Earth: Art of a Changing World

Royal Academy of Arts, London Until 31 January 2010

Photographs of our blue planet, taken during the 1968 Apollo 8 lunar mission, transformed our grasp of its fragile equilibrium. In 2009, we need similarly defining images to galvanize interventions to mitigate climate change. Aiming to provide just that is the exhibition Earth: Art of a Changing World, organized by the Royal Academy of Arts in London in collaboration with Cape Farewell, a charity that encourages artists to engage with the science of climate change. It examines how the global-warming debate has influenced the practice of more than 30 international contemporary artists, some of whom have participated in Cape Farewell expeditions to the Arctic.

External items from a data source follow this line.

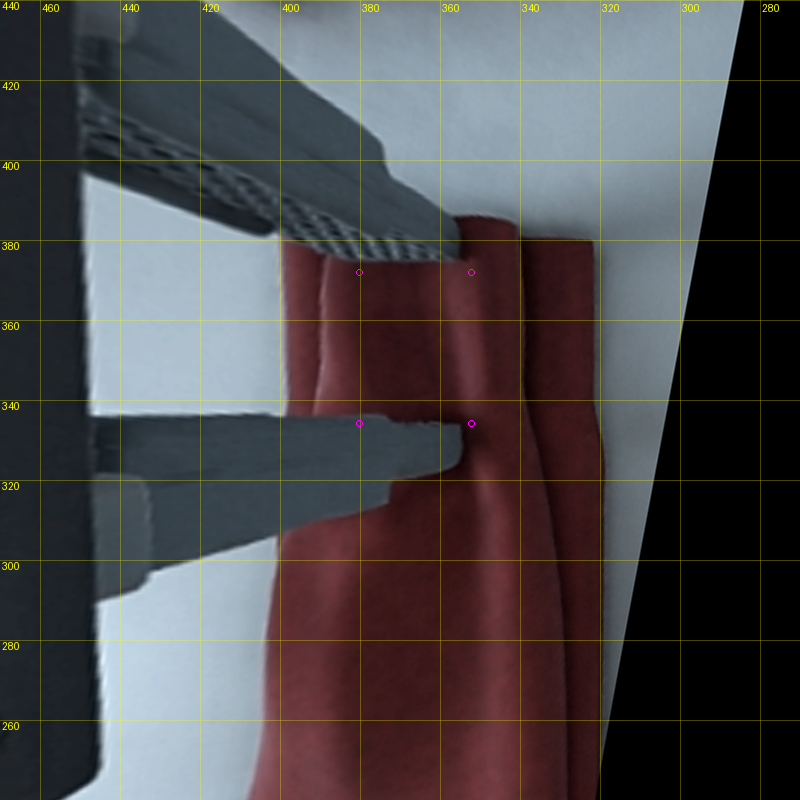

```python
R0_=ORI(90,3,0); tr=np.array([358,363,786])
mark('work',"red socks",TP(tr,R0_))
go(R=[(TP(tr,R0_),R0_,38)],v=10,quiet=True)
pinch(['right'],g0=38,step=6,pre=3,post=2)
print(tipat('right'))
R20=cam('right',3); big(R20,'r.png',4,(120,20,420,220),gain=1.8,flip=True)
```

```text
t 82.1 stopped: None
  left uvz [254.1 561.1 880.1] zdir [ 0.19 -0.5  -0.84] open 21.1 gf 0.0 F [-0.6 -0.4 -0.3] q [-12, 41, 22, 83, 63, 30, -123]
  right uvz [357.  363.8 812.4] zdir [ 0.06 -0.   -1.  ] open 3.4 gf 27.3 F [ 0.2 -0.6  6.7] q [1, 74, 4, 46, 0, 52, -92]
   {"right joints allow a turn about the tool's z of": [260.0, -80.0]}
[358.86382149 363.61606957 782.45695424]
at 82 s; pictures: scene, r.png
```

On entering the exhibition — aptly on show in the building formerly occupied by the now defunct Museum of Mankind — visitors are confronted by the UK sculptor Antony Gormley's Amazonian Field (1992), which comprises 15,000 fired clay figures with questioning expressions. “I wanted to make a work about our collective future and our responsibility for it,” Gormley has said of his sculpture, hand-modelled by people living in the Amazon basin. In contrast to this cooperative work, the Palestinian sculptor Mona Hatoum's Hot Spot (2006) alludes to human conflicts at contested borders. A skeletal globe is tilted at the same angle as Earth, its stainless steel latitudes and longitudes supporting continents outlined in glowing neon tubes. Hot Spot hints at the increasing global unrest that could be caused by water shortages resulting from climate change.

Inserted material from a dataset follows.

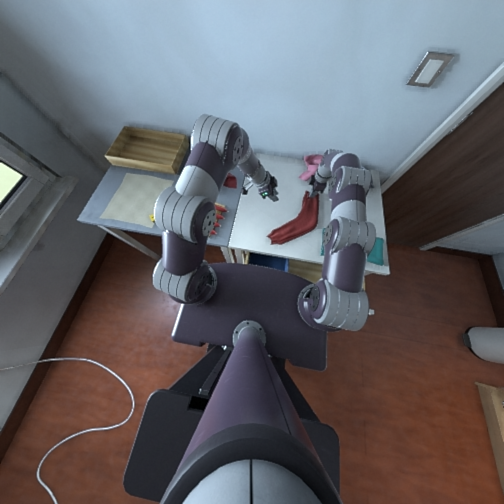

Mona Hatoum's Hot Spot globe. Credit: K. WIGGLESWORTH/AP

Also on show is the work of the UK artists Heather Ackroyd and Dan Harvey, participants in several Cape Farewell expeditions. As part of their ongoing project, Beuys' Acorns (started in 2007), they have planted young oak saplings — grown from acorns collected from trees planted by the pioneering German ecological artist Joseph Beuys in 1982 — on the portico outside the exhibition. Growing more trees, rather than felling the world's forests, is their symbolic and optimistic act in the face of justifiable pessimism about climate change.

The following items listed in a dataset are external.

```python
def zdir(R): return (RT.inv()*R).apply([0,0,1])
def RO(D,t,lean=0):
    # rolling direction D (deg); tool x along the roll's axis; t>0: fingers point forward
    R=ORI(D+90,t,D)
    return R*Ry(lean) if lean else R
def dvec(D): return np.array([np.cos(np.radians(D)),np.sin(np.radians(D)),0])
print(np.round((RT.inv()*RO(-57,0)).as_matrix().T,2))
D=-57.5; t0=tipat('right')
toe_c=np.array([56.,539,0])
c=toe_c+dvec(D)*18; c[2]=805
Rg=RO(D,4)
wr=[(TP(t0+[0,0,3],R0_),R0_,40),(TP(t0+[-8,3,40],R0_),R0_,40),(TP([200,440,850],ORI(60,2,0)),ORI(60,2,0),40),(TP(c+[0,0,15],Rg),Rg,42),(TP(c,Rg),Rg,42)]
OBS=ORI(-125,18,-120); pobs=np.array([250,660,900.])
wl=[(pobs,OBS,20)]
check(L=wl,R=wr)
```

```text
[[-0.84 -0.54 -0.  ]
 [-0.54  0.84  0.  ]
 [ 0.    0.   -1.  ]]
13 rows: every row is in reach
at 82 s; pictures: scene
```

“We have come to this ship in a frozen fjord to think about the ways we might communicate our concerns about climate change to a wider public,” said UK writer Ian McEwan of the purpose of his and other artists' 2005 Cape Farewell expedition. His latest novel, to be published next year, deals with climate change. For now, his text The Hot Breath of Our Civilisation (2005), is exhibited on the gallery wall as a scrolling display. It provides an epilogue to the exhibition: “Are we at the beginning of an unprecedented era of international cooperation, or are we living in an Edwardian summer of reckless denial? Is this the beginning, or the beginning of the end?”